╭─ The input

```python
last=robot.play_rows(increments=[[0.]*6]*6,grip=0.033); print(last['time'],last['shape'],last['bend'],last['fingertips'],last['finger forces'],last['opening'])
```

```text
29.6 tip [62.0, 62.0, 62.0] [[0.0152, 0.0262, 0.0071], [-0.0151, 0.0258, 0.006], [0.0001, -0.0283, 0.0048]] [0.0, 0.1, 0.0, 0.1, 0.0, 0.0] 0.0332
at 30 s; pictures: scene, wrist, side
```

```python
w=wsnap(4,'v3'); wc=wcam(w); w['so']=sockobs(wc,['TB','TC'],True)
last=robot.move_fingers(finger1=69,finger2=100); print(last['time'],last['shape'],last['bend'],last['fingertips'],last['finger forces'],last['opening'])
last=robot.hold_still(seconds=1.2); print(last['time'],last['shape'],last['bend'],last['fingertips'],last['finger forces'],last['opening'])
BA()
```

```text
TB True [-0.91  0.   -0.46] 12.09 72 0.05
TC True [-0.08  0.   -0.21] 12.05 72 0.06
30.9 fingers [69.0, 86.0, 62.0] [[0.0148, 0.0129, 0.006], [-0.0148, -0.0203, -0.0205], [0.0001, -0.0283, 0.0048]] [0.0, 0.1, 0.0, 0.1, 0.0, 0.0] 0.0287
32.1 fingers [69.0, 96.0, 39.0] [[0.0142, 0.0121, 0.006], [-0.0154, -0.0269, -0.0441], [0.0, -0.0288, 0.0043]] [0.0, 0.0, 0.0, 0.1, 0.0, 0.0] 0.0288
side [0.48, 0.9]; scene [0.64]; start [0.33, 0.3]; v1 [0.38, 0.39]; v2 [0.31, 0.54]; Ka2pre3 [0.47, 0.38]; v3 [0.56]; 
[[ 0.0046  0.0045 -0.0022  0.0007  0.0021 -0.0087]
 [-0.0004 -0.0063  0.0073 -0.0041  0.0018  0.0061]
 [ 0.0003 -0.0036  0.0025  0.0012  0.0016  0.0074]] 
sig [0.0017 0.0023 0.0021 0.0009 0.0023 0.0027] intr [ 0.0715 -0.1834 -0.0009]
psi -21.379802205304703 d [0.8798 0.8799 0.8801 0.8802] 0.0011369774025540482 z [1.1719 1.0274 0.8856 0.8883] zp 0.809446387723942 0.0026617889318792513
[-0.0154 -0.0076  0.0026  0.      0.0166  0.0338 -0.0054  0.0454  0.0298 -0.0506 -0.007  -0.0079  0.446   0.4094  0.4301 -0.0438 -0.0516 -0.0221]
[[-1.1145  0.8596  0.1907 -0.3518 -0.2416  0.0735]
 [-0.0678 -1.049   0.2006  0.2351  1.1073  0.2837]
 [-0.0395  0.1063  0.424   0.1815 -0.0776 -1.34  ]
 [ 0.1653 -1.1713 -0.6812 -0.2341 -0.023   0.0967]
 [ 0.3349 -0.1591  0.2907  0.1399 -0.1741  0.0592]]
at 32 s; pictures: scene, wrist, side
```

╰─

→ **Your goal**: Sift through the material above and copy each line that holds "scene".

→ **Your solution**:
at 30 s; pictures: scene, wrist, side
side [0.48, 0.9]; scene [0.64]; start [0.33, 0.3]; v1 [0.38, 0.39]; v2 [0.31, 0.54]; Ka2pre3 [0.47, 0.38]; v3 [0.56]; 
at 32 s; pictures: scene, wrist, side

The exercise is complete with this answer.